Comparto al cien por cien las objeciones de fondo y de procedimiento manifestadas contra la Ley de Amnistía que han esgrimido jueces, fiscales, notarios, académicos y un amplio abanico de periodistas, escritores, políticos y una extensa y movilizada opinión pública.
Me voy a atrever a sugerir un lado positivo del actual debate sobre la Ley de Amnistía: por fin ha trascendido a amplios sectores de la opinión pública, incluidos medios de comunicación europeos, el proyecto e invasión del poder ejecutivo español en detrimento de los otros dos poderes del Estado.
Desde el inicio de los años 80, numerosos observadores, (entre los que destaca un sabio recientemente fallecido, Alejandro Nieto) han venido denunciando el deterioro político en España motivado por el caudillismo de los presidentes de Gobierno. Sin embargo, esas denuncias quedaban circunscritas a los escasos lectores de libros y de artículos de opinión. Ahora se ha producido un salto cualitativo y ha emergido, en la opinión pública, el debate sobre la deficiente calidad de nuestra democracia.
Es una cierta ironía de la historia que el franquismo (la concentración de poder en una sola persona) se manifieste en las actuaciones de los presidentes desde las elecciones generales de 1977. Nunca los presidentes de Gobierno han tenido la percepción de que no eran más que uno de los tres poderes del Estado. La tradición e inercia del Palacio de El Pardo se ha reasentado en La Moncloa.
El primer acto desmedido de esa preponderancia del Ejecutivo fue el traslado de la Presidencia de Gobierno a la sede de La Moncloa, decidido por el presidente Adolfo Suárez. Allí, en 60 hectáreas, los presidentes han construido una Administración del Estado paralela con cientos de asesores.
Para llegar donde estamos, todos los presidentes (con la excepción de Leopoldo Calvo-Sotelo) han aumentado su poder en detrimento de las instituciones. A la ley electoral provisional que se aprobó en 1977 hay que añadir las leyes orgánicas que han efectuado esa concentración de poder en la Presidencia del Gobierno; en 1982, el Reglamento del Congreso limita a la mayoría de los diputados de los grupos parlamentarios, que pasan de ser representantes de los ciudadanos a funcionarios del partido, sin voz y con voto obligado; la ley del Tribunal Constitucional; la del Consejo General del Poder Judicial, la ley de partidos políticos y su financiación pública (que permite que la democracia interna de los partidos sea una mera suposición); el dominio e influencia en medios de comunicación públicos y privados, etc.

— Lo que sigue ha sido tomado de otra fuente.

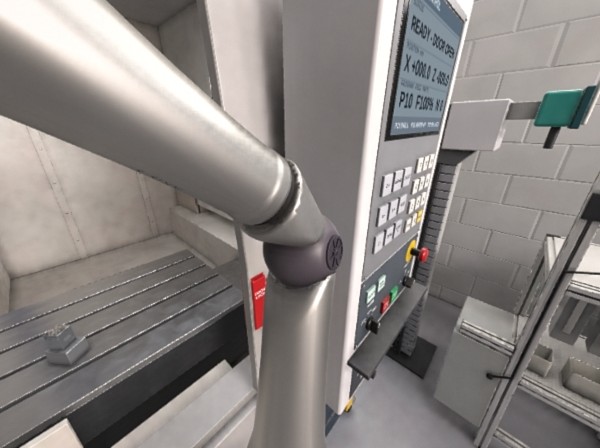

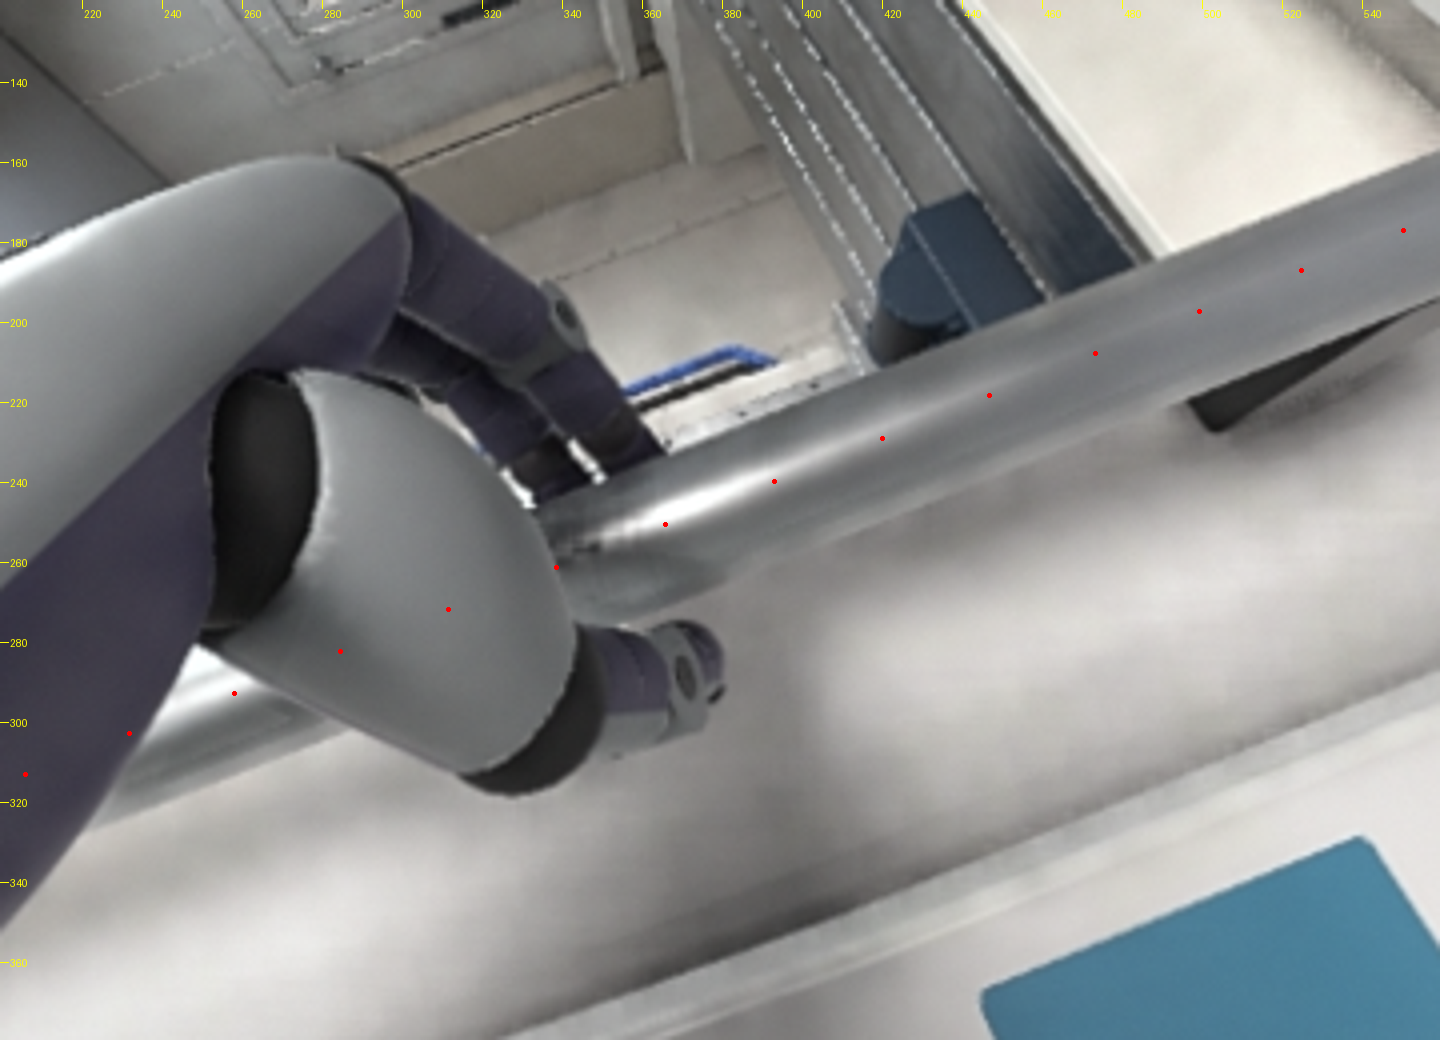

La evidencia de la concentración de los tres poderes en Moncloa se expresa ahora de modo absoluto con un ministro de la Presidencia que incorpora Relaciones con las Cortes y el Ministerio de Justicia. Otra evidencia, que resulta ridícula por lo invasiva e inapropiada, es la obsesión del presidente Sánchez por acompañar al Rey para saludar al resto de ministros y autoridades, como si España en lugar de una monarquía fuera una diarquía.
Afortunadamente, el Gobierno tiene un plazo limitado. Está por ver que la alternativa política tenga la intención reformista de revertir un camino de concentración de poder del Ejecutivo iniciado en 1977.
Guillermo Gortázar es historiador. Su último libro es El secreto de Franco. La Transición revisitada (Renacimiento)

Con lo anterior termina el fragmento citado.